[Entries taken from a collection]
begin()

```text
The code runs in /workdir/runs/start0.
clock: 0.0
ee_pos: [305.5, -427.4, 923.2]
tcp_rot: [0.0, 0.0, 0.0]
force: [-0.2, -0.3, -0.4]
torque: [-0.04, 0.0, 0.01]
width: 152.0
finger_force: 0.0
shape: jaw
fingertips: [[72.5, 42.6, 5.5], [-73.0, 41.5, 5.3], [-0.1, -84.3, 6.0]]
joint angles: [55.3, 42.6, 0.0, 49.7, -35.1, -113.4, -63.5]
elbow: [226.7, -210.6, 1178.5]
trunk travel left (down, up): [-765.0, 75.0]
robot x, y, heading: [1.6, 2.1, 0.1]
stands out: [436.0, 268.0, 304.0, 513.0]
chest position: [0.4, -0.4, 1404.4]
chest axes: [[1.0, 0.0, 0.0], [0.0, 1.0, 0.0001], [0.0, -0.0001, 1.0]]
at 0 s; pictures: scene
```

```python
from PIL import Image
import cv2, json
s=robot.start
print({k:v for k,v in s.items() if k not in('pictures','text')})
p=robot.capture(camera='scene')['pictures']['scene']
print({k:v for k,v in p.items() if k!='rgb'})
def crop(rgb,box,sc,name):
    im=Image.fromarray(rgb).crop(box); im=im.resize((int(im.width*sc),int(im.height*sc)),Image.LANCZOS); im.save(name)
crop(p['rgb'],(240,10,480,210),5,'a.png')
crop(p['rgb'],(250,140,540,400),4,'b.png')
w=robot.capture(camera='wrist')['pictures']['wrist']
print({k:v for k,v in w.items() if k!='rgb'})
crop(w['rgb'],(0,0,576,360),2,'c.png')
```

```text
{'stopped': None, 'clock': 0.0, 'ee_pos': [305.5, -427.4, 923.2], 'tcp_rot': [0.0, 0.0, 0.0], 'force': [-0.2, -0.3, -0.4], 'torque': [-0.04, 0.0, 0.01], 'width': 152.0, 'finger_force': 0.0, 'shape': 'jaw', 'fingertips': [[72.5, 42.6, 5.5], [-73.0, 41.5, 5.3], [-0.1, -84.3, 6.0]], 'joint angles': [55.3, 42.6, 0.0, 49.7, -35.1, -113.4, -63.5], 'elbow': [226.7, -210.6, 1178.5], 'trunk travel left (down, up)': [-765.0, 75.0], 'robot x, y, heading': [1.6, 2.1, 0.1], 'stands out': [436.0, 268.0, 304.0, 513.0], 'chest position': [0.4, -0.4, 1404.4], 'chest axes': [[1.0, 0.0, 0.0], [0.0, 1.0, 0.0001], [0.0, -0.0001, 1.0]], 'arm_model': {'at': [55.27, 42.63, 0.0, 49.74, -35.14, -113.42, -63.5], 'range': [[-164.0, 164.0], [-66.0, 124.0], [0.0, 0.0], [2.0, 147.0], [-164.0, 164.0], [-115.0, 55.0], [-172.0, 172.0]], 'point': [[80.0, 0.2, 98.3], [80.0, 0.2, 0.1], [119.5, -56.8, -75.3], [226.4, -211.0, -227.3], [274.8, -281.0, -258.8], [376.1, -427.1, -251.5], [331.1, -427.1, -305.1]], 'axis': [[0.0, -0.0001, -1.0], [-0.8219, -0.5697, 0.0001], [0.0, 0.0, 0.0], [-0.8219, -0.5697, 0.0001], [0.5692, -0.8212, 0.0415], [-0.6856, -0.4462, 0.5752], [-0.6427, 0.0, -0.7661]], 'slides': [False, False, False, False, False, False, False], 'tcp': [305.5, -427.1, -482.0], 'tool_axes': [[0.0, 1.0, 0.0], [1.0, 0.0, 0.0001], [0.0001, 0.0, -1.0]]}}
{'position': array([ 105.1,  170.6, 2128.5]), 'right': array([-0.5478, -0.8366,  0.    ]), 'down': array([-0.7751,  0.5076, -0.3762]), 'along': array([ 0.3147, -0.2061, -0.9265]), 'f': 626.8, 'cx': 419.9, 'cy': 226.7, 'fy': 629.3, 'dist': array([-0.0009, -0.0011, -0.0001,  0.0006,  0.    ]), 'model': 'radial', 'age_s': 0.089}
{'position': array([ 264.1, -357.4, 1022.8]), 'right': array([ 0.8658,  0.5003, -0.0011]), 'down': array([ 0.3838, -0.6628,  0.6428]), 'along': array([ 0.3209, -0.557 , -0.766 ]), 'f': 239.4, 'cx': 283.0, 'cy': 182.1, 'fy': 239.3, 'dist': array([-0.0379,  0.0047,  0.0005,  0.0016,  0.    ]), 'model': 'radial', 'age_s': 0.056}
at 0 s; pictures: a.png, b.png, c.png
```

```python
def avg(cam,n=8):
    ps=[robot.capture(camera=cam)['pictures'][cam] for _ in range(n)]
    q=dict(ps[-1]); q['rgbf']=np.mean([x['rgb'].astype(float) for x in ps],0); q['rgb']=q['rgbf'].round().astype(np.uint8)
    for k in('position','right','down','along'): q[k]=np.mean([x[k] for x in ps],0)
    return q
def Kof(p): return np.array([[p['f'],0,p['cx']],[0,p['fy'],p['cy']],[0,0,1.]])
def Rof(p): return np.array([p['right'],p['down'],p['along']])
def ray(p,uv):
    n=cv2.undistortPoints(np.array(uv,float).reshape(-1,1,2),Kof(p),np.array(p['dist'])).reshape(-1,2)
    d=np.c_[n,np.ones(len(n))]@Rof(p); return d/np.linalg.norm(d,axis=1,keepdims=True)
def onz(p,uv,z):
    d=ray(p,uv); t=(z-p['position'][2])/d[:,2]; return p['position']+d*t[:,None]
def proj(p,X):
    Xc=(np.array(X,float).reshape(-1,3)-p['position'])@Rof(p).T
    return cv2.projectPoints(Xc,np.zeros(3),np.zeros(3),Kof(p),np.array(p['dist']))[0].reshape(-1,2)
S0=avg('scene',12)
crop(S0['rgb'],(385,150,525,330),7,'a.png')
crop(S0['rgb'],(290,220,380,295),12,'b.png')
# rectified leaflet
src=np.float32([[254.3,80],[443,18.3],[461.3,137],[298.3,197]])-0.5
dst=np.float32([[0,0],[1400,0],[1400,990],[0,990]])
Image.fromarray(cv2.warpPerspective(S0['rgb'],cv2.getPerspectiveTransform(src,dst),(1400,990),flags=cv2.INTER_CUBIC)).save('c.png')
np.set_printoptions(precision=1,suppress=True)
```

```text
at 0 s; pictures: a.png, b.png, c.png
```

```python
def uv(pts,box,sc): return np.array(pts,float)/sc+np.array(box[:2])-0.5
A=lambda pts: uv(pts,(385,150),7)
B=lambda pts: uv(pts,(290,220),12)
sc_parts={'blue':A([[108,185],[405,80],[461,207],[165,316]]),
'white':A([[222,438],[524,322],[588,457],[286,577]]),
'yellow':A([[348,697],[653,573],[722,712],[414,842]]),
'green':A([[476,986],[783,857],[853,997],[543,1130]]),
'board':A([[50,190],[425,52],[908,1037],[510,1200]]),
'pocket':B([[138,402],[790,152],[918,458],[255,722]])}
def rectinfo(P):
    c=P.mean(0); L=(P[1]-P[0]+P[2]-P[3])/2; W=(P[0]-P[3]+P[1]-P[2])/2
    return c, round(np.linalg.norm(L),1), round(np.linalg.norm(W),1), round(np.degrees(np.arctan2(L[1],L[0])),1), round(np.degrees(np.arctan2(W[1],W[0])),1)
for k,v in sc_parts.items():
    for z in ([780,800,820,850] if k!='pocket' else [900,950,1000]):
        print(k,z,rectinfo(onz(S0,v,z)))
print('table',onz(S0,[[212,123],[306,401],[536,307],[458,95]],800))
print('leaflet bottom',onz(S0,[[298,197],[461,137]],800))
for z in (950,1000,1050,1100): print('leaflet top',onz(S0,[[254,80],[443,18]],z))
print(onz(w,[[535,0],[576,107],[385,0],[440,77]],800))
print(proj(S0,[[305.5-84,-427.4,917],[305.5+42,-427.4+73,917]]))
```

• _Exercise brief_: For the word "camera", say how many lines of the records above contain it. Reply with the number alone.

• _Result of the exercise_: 3